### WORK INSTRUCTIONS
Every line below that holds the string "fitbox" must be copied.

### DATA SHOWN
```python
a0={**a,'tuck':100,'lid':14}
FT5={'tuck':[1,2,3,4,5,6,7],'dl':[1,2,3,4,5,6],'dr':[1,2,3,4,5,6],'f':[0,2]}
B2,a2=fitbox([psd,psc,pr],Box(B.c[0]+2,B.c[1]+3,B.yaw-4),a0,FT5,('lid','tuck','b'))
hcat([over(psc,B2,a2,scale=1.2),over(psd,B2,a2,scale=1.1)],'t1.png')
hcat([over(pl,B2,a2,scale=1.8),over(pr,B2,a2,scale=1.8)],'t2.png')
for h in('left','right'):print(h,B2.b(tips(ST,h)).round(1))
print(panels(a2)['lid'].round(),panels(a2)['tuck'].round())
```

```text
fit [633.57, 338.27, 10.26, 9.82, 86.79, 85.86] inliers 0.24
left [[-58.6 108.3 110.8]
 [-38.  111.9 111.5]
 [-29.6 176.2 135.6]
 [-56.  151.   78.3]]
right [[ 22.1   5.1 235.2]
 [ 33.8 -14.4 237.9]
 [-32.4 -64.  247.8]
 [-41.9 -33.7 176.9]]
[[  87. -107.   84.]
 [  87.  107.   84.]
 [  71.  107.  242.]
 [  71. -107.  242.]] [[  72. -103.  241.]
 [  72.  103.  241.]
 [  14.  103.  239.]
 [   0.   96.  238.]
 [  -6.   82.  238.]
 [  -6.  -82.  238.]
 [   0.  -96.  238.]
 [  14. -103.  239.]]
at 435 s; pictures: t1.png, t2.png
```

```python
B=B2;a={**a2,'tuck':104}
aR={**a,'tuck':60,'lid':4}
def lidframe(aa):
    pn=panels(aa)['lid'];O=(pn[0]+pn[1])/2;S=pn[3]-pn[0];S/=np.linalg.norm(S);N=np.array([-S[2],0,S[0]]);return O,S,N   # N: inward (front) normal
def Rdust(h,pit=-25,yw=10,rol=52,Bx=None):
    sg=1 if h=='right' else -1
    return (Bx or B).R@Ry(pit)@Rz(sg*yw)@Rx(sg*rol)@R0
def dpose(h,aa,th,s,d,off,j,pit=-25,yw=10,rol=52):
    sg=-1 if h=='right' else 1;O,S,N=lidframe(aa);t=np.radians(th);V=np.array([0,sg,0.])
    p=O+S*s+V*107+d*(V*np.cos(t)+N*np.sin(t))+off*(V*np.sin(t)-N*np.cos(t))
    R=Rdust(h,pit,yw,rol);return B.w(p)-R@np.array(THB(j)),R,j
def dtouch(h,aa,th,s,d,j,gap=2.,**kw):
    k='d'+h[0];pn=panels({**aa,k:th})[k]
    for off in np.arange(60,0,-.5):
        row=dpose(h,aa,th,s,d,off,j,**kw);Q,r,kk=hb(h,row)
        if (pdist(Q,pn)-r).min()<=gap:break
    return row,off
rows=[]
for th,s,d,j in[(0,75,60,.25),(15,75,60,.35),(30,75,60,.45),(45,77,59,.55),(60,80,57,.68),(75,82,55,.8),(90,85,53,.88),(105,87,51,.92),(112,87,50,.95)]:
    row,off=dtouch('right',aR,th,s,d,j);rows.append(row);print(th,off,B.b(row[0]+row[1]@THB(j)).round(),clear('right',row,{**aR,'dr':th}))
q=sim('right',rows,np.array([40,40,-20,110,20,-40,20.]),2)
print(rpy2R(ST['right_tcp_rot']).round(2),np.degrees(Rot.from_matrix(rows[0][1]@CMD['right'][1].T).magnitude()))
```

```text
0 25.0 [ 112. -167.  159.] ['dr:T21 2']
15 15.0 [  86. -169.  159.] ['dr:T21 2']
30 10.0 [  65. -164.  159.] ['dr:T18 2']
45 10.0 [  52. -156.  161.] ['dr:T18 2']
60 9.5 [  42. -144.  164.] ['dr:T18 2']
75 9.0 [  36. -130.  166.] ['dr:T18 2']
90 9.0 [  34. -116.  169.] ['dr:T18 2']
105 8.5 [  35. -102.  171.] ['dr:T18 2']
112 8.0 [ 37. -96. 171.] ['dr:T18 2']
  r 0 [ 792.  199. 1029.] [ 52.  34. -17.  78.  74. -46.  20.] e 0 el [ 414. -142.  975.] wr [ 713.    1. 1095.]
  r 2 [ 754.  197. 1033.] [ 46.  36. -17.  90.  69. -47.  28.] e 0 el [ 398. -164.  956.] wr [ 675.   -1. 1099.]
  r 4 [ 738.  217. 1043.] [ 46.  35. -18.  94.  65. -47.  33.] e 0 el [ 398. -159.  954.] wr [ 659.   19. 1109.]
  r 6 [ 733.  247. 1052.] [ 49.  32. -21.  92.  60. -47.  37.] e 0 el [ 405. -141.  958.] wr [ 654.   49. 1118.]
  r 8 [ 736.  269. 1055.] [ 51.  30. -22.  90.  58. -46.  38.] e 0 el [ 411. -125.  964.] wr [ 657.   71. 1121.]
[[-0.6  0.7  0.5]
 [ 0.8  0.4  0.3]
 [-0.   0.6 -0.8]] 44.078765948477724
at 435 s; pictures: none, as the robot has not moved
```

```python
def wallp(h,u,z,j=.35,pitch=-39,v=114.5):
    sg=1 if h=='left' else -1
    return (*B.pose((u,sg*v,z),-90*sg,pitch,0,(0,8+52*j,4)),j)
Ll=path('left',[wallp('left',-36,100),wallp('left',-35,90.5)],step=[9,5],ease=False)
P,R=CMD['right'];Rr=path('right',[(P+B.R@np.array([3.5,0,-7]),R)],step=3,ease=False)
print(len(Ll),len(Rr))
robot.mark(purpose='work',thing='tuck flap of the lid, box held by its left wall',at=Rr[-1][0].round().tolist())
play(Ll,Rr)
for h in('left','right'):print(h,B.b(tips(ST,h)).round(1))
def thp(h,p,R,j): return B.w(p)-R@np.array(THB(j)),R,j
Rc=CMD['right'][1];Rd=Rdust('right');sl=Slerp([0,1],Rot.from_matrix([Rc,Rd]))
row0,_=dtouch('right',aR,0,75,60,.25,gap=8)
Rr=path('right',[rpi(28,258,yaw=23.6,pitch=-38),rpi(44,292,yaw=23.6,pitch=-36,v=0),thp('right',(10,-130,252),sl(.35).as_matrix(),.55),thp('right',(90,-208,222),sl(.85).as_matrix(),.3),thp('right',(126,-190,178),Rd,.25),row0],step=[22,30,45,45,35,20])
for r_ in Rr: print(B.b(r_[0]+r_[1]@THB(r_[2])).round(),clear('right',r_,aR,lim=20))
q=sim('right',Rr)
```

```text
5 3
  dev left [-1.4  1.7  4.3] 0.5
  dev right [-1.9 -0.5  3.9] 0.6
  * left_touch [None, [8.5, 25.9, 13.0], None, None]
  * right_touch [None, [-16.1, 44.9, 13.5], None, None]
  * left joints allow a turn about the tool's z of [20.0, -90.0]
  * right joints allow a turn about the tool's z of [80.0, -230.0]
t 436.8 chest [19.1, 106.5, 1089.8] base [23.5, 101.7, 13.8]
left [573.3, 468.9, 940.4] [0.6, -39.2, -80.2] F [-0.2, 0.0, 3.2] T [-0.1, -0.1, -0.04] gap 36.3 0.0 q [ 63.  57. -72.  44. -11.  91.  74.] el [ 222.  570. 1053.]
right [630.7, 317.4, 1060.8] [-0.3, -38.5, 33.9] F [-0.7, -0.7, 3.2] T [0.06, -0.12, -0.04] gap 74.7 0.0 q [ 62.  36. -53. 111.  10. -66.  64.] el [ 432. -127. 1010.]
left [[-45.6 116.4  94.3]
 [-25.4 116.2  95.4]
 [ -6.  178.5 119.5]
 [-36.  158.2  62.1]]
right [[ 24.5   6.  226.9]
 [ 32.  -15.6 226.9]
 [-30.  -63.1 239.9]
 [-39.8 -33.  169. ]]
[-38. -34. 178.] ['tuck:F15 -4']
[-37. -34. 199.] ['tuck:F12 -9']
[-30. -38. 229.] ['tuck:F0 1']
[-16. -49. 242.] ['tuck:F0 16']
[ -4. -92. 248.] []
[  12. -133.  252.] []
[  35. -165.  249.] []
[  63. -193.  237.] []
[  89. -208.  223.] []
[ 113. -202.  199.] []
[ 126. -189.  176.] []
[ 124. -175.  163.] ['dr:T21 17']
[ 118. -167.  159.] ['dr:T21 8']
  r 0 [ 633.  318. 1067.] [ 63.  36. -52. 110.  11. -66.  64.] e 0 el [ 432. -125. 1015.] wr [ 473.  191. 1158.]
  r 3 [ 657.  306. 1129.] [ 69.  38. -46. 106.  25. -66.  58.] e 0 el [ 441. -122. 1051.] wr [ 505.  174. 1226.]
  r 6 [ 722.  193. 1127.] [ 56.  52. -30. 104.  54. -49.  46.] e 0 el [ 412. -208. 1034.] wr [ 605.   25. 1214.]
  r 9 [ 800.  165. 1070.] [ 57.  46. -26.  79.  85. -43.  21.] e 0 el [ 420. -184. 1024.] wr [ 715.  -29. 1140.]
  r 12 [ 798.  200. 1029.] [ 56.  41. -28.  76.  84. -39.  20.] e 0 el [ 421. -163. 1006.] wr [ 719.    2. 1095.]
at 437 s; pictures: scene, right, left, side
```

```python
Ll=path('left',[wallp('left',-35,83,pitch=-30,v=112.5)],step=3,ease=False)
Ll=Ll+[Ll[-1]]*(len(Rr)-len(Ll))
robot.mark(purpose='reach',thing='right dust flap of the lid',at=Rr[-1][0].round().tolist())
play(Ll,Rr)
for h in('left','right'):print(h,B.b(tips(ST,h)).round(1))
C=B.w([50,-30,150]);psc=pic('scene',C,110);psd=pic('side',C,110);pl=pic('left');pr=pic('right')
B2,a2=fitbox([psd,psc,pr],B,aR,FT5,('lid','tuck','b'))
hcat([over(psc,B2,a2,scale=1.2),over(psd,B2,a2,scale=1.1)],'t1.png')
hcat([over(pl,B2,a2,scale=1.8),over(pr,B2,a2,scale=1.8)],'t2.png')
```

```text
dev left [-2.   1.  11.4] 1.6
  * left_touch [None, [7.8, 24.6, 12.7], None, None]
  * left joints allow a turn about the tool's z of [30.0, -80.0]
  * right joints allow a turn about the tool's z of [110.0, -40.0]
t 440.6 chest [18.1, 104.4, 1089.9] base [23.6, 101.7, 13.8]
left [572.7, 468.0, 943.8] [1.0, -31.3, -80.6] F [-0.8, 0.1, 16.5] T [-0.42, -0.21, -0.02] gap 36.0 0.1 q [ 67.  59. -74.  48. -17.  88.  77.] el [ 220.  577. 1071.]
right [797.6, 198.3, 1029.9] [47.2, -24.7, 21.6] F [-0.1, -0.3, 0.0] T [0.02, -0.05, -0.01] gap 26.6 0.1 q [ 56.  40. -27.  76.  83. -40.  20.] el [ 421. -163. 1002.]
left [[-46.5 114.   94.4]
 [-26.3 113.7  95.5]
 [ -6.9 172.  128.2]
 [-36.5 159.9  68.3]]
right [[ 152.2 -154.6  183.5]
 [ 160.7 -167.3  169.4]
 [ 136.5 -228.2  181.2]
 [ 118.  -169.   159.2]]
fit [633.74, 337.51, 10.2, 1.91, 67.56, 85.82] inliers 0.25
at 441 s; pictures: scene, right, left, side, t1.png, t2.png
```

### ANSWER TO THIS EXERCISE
B2,a2=fitbox([psd,psc,pr],Box(B.c[0]+2,B.c[1]+3,B.yaw-4),a0,FT5,('lid','tuck','b'))
B2,a2=fitbox([psd,psc,pr],B,aR,FT5,('lid','tuck','b'))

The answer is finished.